Aughtry was up early that morning, getting ready for a big day with her three children. Puttering around the house, she heard the cries of 64-year-old Joey White. White had wandered away from the group home where he lived, presumably to try to walk to his job as a janitor at a local movie theatre. Only he never made it. Instead, he fell into a snow bank just across the street from Aughtry’s home. Somehow, he made enough noise to attract her attention, and she ventured out to rescue him. What happened next was even more remarkable. Finding that White’s next of kin could not make it through the storm to come and pick White up, Aughtry proceeded to attend to this perfect stranger’s every need right there in her own home for over 24 hours straight. She cut him out of his frozen clothes, bathed him, fed him, and attended to his frostbite. When it became clear that Joey required medical attention, she made over one hundred calls to 911. The system was overwhelmed and unable to respond. Finally, desperate, she got help by posting a live video on Facebook. Reflecting on the whole episode afterwards, a friend of White’s noted, “This kind woman came out and heard a human being in deep distress and did something about it, which most people in this day and age wouldn’t necessarily do.” But Sha’Kyra Aughtry did. And God did. God does. You and I can do it, too. Like Sha’Kyra, we can become God bearers in this brand New Year, narrative changers, birthing Love in the midst of hate, hope in the midst of despair, light in the midst of darkness—light that no darkness can overcome.[1]
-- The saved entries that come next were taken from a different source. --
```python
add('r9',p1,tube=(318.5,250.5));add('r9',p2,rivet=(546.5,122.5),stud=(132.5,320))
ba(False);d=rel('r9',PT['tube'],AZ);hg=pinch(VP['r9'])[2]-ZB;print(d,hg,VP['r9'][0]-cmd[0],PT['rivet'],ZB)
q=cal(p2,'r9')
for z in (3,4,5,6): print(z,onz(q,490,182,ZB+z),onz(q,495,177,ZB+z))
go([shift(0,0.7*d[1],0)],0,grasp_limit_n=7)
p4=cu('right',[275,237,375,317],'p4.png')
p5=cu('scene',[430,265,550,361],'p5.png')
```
In the beginning was the Word, and the Word was with God, and the Word was God . . . That Word became flesh and lived among us, and we have beheld his glory. May we now become at one with his glory, full of grace and truth. Amen.

 

[1] The story of Ms. Aughtry and Mr. White has been widely circulated. I first read about it in The Washington Post (“A disabled man was stuck in a Buffalo snowbank. A stranger heard his cry and saved him,” December 27, 2022).